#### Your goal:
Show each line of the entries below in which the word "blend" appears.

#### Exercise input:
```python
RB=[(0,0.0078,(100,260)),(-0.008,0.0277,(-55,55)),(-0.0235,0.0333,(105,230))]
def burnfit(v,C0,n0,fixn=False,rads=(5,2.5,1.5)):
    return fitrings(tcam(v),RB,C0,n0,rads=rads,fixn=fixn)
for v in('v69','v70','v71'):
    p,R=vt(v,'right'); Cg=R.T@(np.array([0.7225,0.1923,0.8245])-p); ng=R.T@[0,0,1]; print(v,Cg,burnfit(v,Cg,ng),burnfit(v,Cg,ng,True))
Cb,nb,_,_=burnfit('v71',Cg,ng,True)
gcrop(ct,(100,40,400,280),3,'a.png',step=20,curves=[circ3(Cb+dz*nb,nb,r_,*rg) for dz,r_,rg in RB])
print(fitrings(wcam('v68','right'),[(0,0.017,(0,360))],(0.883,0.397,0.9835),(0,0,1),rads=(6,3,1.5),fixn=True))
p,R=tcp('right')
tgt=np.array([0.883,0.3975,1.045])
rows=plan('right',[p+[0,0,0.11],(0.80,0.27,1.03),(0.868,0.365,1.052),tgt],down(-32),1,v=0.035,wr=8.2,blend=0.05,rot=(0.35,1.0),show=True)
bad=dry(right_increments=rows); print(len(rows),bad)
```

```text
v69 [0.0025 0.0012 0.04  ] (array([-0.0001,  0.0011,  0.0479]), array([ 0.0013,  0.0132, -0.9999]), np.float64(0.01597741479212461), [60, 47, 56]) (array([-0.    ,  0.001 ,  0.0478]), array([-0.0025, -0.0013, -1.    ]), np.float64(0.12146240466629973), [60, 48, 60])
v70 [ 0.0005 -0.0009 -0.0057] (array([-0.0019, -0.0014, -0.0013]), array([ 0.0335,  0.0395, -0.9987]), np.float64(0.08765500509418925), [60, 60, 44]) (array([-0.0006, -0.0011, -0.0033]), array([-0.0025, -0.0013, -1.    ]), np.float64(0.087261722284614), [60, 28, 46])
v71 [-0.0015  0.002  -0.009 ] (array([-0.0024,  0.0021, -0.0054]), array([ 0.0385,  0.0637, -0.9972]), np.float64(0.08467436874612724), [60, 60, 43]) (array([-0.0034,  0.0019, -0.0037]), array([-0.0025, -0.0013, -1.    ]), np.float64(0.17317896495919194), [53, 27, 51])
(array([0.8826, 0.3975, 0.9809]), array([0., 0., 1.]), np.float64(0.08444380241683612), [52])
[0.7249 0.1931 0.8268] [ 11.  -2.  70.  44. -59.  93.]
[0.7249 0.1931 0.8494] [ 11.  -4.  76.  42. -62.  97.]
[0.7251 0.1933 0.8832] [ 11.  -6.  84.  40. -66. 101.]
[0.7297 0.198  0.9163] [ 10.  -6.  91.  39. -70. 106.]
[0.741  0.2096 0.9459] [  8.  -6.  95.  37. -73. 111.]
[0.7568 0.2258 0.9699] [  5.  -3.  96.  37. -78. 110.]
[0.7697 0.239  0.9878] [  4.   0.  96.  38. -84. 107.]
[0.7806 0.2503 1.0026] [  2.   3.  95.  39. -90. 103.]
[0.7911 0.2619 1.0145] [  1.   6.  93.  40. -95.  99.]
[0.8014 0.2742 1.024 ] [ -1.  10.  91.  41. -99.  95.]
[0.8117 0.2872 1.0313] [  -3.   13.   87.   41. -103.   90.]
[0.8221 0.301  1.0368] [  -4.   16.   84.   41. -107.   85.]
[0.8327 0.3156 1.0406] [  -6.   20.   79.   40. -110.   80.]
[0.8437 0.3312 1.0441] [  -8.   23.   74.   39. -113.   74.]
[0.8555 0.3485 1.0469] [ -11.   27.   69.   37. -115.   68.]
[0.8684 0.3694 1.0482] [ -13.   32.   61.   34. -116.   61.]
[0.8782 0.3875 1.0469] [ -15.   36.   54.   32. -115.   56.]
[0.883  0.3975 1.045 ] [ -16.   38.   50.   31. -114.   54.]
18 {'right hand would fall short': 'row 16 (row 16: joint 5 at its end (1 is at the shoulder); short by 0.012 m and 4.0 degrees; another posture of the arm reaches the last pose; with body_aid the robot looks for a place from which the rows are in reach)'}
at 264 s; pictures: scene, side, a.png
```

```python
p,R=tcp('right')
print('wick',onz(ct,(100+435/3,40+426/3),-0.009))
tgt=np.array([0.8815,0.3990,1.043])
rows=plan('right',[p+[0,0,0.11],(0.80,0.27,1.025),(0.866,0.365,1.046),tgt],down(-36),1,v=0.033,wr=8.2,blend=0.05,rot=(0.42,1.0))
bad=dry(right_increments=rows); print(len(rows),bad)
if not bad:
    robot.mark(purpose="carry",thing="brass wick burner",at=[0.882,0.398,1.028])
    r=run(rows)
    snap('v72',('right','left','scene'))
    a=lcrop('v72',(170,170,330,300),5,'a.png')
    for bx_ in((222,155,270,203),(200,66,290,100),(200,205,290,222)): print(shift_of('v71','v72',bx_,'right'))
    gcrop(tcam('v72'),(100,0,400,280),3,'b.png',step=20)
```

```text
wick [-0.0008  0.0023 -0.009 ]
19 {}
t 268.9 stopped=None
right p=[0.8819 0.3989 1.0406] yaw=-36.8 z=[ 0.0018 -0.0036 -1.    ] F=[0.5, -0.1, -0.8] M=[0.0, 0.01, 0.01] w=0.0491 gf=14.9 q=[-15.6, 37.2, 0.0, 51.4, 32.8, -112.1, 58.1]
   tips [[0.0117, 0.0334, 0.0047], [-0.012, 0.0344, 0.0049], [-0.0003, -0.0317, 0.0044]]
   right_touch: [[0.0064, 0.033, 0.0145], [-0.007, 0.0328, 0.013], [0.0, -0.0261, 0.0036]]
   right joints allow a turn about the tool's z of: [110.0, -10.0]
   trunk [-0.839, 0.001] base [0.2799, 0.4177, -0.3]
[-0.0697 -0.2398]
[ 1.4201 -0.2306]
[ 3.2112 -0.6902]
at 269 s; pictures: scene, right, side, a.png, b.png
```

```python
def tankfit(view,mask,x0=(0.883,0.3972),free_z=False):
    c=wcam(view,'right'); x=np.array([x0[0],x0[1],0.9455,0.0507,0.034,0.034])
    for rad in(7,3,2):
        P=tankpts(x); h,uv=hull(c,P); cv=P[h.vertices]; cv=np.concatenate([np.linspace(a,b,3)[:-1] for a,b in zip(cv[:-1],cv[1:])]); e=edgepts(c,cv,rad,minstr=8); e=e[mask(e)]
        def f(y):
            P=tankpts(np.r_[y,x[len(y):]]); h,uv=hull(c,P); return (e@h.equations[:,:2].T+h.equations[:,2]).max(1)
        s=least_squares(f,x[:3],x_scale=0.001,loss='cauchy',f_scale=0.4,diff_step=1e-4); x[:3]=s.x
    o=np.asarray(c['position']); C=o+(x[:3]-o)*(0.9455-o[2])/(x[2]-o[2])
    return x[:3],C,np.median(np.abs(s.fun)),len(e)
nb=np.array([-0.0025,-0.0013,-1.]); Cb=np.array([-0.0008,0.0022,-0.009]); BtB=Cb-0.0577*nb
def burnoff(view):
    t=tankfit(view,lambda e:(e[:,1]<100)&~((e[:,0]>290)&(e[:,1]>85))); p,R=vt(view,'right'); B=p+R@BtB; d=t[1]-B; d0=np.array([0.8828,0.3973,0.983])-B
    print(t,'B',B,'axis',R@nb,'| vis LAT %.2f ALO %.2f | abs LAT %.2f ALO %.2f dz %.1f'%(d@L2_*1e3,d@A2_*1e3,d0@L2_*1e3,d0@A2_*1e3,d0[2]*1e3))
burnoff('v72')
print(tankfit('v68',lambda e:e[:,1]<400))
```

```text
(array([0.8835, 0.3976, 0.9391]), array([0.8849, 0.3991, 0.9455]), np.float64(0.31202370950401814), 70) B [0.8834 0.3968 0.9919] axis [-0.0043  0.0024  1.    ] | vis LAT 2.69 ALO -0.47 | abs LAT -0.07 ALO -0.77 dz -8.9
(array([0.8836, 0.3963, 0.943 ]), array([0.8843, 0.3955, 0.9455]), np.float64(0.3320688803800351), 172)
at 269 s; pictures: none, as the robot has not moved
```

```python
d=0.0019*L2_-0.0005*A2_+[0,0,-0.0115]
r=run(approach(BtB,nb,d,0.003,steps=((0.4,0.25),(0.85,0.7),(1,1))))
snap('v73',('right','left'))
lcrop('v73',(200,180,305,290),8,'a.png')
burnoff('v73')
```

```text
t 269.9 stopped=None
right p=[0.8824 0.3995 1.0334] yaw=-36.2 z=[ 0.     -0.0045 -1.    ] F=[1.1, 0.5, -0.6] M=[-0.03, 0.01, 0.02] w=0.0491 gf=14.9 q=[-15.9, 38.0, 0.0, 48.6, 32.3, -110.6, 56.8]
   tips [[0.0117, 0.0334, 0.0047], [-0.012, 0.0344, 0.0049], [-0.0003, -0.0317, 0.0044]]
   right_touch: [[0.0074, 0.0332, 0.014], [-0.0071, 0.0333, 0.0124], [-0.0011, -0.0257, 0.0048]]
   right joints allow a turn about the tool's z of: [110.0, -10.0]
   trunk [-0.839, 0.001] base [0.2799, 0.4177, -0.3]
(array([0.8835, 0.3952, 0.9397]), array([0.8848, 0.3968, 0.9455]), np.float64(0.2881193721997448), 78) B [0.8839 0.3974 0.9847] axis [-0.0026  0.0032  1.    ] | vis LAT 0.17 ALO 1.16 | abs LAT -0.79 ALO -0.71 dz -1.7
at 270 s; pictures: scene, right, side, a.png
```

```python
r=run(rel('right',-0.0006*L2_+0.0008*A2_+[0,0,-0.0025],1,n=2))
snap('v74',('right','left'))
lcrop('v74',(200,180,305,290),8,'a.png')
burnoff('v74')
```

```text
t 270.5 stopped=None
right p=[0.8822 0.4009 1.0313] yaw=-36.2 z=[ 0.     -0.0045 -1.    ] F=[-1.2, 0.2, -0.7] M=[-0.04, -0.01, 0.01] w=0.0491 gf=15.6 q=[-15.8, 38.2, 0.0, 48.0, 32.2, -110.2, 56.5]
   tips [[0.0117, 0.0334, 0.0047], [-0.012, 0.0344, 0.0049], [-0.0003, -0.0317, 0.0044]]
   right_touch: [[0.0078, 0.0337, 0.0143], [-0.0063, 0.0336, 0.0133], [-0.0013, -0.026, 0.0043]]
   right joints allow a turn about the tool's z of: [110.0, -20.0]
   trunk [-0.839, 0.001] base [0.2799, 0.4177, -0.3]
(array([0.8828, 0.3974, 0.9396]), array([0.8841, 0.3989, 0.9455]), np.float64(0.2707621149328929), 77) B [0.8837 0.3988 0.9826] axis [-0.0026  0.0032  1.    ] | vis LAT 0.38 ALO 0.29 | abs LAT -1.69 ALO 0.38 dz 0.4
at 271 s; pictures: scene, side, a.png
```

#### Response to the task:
rows=plan('right',[p+[0,0,0.11],(0.80,0.27,1.03),(0.868,0.365,1.052),tgt],down(-32),1,v=0.035,wr=8.2,blend=0.05,rot=(0.35,1.0),show=True)
rows=plan('right',[p+[0,0,0.11],(0.80,0.27,1.025),(0.866,0.365,1.046),tgt],down(-36),1,v=0.033,wr=8.2,blend=0.05,rot=(0.42,1.0))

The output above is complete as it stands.